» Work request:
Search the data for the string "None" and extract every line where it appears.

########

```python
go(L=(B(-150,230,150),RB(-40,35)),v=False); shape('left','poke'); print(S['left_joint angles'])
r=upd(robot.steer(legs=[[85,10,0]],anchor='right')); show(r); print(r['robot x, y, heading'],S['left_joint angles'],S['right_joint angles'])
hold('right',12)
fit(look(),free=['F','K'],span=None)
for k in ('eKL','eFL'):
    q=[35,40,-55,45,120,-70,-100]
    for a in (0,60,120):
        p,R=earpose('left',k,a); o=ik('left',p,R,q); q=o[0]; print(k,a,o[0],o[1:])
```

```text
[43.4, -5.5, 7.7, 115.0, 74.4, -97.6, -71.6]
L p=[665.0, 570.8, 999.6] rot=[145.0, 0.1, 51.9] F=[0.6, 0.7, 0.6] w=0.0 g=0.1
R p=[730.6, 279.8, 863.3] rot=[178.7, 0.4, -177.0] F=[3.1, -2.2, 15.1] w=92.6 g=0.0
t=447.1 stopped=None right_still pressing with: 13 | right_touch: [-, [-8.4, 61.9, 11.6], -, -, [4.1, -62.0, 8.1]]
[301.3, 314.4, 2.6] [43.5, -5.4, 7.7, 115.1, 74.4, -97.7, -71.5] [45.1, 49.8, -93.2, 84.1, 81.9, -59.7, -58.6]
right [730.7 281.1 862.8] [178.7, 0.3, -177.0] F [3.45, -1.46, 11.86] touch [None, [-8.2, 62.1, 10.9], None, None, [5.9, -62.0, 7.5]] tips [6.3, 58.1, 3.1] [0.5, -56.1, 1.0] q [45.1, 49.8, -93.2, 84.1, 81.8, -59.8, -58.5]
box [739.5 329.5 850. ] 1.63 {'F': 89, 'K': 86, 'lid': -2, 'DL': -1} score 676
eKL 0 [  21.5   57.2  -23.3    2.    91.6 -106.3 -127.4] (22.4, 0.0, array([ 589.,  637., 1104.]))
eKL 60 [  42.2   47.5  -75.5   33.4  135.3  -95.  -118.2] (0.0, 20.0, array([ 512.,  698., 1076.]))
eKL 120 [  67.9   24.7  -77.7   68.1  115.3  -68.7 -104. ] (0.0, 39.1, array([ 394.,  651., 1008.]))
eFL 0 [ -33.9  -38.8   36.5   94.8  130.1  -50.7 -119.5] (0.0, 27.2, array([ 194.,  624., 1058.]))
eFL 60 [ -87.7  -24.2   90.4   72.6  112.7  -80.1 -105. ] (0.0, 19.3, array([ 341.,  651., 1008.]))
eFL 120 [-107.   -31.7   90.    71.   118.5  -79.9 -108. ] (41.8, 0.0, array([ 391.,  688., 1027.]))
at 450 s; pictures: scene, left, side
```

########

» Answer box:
fit(look(),free=['F','K'],span=None)
t=447.1 stopped=None right_still pressing with: 13 | right_touch: [-, [-8.4, 61.9, 11.6], -, -, [4.1, -62.0, 8.1]]
right [730.7 281.1 862.8] [178.7, 0.3, -177.0] F [3.45, -1.46, 11.86] touch [None, [-8.2, 62.1, 10.9], None, None, [5.9, -62.0, 7.5]] tips [6.3, 58.1, 3.1] [0.5, -56.1, 1.0] q [45.1, 49.8, -93.2, 84.1, 81.8, -59.8, -58.5]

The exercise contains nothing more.